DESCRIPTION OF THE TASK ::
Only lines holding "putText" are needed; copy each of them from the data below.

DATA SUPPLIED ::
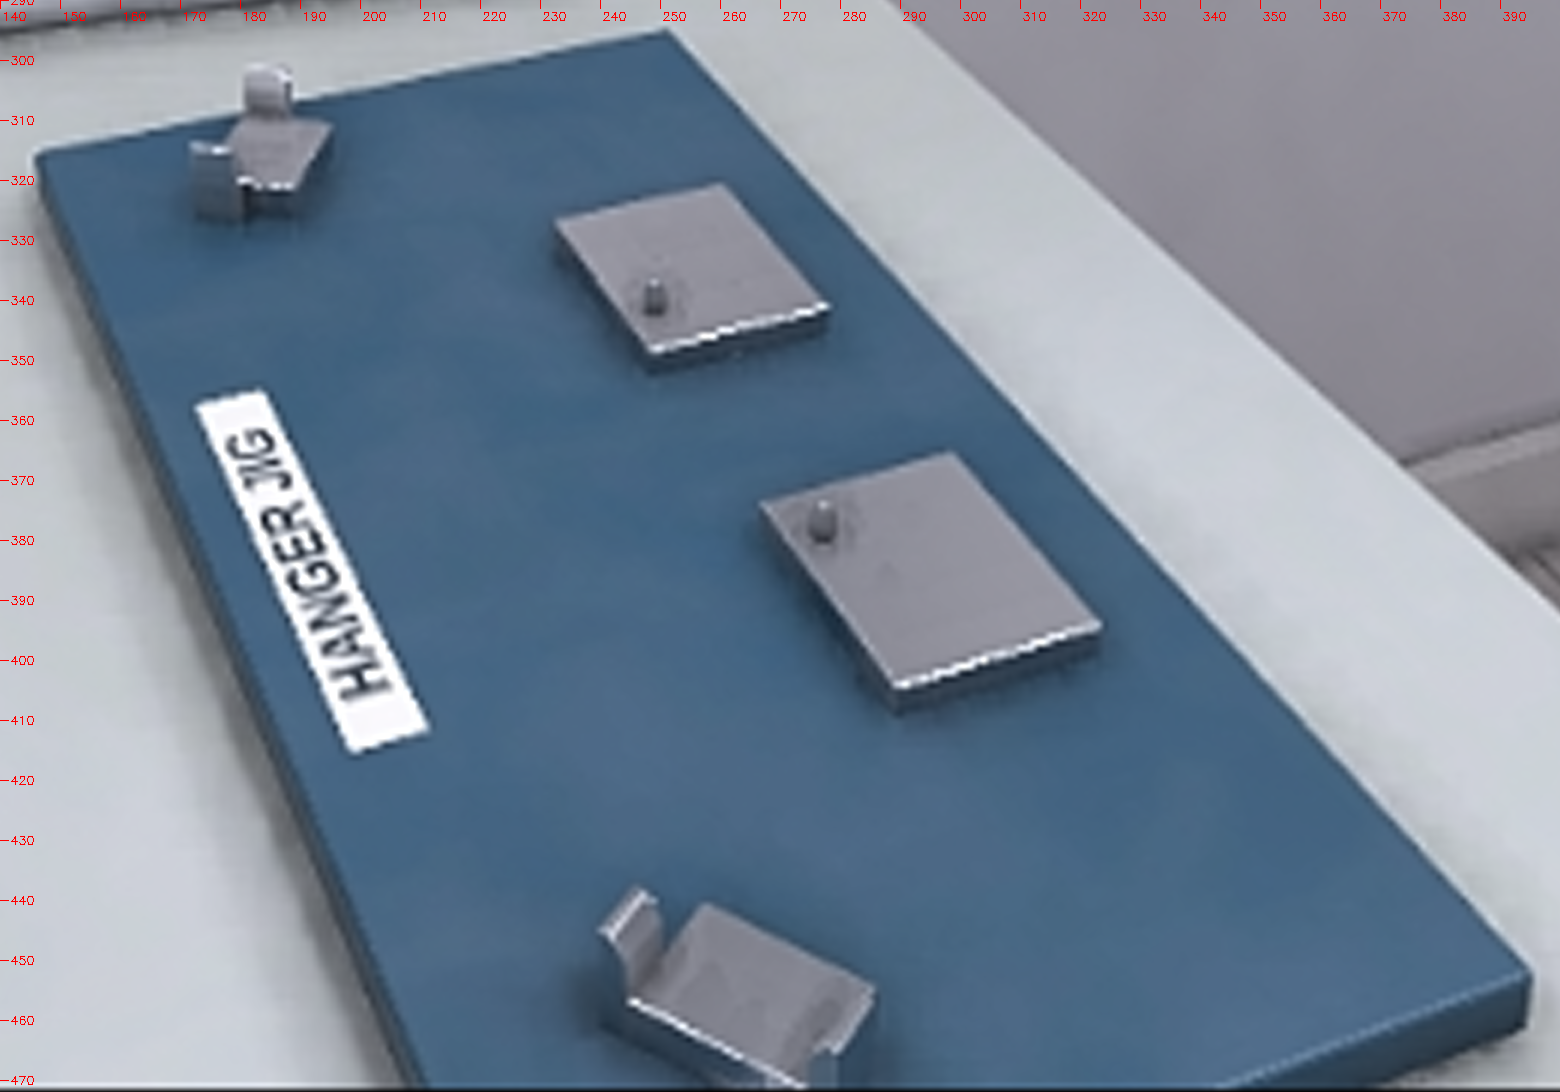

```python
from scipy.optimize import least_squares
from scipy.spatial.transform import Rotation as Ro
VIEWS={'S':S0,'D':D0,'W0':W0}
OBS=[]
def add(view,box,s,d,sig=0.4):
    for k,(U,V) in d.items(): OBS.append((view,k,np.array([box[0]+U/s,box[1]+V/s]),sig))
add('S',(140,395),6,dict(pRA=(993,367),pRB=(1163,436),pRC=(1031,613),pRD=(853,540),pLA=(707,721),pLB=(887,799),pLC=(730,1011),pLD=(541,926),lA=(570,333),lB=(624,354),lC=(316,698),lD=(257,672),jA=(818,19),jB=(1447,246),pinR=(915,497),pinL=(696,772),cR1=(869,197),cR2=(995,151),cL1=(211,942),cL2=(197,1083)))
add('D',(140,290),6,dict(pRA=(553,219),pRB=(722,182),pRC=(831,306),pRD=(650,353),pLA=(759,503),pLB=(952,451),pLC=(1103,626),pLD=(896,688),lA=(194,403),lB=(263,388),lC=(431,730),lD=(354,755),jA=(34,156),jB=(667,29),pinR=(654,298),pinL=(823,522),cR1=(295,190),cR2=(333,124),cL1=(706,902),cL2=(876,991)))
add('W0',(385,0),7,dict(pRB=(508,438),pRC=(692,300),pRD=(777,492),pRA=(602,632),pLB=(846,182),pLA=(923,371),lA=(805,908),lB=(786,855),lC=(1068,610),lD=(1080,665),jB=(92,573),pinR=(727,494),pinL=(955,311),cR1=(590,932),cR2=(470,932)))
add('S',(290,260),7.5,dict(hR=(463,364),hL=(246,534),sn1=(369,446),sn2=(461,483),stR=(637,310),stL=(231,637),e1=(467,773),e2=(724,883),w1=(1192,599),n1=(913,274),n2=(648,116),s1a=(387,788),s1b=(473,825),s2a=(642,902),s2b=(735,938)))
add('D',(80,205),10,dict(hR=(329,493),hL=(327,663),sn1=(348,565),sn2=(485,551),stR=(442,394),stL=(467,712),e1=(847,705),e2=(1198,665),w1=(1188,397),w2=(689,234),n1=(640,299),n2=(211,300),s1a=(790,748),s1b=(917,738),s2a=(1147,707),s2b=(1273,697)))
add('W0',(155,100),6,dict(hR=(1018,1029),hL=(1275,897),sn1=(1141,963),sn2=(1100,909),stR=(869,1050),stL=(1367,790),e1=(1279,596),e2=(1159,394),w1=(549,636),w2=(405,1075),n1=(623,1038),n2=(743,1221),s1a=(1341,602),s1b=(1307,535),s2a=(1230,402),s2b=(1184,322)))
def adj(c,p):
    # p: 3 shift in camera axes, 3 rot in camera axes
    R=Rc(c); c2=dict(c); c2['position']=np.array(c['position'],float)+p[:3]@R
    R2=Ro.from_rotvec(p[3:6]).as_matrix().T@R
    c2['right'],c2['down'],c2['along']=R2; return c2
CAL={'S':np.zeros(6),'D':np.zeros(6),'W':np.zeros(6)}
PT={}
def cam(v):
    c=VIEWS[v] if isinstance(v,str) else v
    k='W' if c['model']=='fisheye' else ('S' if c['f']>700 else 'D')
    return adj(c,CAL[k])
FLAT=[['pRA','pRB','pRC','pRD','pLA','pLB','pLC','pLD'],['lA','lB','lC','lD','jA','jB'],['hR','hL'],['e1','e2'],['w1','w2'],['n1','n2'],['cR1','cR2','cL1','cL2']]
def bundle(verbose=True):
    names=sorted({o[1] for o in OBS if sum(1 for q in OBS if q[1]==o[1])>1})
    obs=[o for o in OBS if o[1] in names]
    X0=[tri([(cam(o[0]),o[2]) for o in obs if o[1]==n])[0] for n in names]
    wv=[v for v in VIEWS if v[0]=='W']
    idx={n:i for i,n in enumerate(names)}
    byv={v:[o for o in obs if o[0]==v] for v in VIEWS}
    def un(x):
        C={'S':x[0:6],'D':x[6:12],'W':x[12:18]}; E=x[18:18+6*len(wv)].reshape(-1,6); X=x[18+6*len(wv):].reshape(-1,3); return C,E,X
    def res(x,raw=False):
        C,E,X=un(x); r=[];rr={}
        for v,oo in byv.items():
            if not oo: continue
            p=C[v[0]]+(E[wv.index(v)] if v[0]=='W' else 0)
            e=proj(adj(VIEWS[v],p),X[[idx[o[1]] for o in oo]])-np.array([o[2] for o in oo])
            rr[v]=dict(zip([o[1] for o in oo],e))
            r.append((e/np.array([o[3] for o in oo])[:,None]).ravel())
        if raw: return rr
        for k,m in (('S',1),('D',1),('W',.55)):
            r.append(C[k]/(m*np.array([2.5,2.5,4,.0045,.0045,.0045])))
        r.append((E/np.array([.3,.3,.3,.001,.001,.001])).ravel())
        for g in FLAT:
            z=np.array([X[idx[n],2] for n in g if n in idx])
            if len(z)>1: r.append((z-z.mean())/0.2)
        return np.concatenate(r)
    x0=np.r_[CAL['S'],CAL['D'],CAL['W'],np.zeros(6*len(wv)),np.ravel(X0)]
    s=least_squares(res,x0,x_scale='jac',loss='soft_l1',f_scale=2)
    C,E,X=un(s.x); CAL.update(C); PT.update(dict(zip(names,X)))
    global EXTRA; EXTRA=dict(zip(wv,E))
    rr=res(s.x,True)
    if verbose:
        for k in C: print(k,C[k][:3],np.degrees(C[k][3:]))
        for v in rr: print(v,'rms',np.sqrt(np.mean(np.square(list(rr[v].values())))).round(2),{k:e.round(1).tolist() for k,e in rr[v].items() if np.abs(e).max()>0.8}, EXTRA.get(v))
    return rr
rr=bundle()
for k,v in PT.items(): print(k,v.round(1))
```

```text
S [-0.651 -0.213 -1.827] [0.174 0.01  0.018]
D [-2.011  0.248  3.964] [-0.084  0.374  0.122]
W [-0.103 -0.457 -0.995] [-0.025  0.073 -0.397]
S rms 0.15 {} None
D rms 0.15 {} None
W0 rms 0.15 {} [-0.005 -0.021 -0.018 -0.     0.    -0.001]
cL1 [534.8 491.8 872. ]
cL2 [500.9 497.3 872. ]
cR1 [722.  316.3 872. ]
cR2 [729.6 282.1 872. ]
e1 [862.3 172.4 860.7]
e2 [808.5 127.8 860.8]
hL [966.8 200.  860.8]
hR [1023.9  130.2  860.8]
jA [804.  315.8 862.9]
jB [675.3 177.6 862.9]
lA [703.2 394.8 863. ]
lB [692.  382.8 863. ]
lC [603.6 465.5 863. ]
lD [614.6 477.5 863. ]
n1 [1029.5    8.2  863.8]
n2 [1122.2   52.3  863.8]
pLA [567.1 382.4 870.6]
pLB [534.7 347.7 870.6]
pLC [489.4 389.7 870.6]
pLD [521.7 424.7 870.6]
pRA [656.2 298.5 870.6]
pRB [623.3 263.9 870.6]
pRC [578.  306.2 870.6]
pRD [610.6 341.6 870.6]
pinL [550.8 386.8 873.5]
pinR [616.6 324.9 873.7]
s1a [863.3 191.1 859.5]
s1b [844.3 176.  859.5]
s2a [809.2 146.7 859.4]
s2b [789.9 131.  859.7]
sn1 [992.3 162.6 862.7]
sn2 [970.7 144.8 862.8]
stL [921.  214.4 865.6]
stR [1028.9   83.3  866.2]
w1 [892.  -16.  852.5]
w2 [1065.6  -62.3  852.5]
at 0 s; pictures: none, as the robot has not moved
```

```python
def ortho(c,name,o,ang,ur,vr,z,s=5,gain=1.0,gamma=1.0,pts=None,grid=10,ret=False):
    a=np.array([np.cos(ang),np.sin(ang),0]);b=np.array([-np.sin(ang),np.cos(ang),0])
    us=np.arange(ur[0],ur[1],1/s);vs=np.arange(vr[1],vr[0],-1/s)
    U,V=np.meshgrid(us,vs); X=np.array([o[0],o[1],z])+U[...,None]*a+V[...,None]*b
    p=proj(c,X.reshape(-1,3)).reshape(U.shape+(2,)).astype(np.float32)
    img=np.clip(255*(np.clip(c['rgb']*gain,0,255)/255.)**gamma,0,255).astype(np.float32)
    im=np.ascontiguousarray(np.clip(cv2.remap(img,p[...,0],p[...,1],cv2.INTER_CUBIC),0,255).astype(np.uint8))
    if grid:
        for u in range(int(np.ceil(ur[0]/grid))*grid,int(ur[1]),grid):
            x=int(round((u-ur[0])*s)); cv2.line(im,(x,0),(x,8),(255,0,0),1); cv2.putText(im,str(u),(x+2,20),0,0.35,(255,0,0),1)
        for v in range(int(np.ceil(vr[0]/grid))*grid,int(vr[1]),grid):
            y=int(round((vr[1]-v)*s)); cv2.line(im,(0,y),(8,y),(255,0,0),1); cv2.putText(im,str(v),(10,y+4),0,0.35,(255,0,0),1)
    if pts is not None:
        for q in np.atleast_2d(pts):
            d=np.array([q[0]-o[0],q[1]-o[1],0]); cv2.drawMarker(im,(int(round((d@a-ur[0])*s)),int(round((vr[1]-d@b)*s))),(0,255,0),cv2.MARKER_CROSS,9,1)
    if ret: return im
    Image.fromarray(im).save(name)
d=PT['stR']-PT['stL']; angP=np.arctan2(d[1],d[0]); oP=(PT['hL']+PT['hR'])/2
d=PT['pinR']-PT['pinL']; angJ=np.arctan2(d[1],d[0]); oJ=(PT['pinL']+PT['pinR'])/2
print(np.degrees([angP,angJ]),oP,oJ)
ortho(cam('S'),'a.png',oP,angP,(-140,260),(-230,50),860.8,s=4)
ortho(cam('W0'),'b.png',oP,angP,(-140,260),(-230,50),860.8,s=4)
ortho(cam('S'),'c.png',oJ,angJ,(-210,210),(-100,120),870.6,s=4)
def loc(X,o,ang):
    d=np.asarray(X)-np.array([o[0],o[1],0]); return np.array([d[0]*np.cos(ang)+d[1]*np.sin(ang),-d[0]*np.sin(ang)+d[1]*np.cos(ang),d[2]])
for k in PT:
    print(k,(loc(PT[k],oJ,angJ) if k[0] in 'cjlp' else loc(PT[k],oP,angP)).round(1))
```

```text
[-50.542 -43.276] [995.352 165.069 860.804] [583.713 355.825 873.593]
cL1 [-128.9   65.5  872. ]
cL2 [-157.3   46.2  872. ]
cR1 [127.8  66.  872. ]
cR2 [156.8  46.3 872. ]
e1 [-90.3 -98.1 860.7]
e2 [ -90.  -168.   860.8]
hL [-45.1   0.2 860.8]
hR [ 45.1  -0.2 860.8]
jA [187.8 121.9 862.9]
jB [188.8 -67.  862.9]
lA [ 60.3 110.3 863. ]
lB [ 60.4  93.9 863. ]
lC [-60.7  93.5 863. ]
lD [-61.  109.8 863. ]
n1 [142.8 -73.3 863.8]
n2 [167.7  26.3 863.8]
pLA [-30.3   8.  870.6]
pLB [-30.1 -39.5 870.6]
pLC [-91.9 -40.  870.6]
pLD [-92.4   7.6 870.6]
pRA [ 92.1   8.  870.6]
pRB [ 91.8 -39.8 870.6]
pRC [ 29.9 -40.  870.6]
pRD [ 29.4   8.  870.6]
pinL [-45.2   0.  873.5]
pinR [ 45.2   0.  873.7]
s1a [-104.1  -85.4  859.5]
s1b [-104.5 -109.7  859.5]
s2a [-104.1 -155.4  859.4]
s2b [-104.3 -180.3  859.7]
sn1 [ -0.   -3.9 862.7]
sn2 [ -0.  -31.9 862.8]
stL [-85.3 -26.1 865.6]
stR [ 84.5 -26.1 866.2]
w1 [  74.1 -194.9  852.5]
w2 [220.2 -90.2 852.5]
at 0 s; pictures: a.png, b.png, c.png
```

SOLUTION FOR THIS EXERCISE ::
            x=int(round((u-ur[0])*s)); cv2.line(im,(x,0),(x,8),(255,0,0),1); cv2.putText(im,str(u),(x+2,20),0,0.35,(255,0,0),1)
            y=int(round((vr[1]-v)*s)); cv2.line(im,(0,y),(8,y),(255,0,0),1); cv2.putText(im,str(v),(10,y+4),0,0.35,(255,0,0),1)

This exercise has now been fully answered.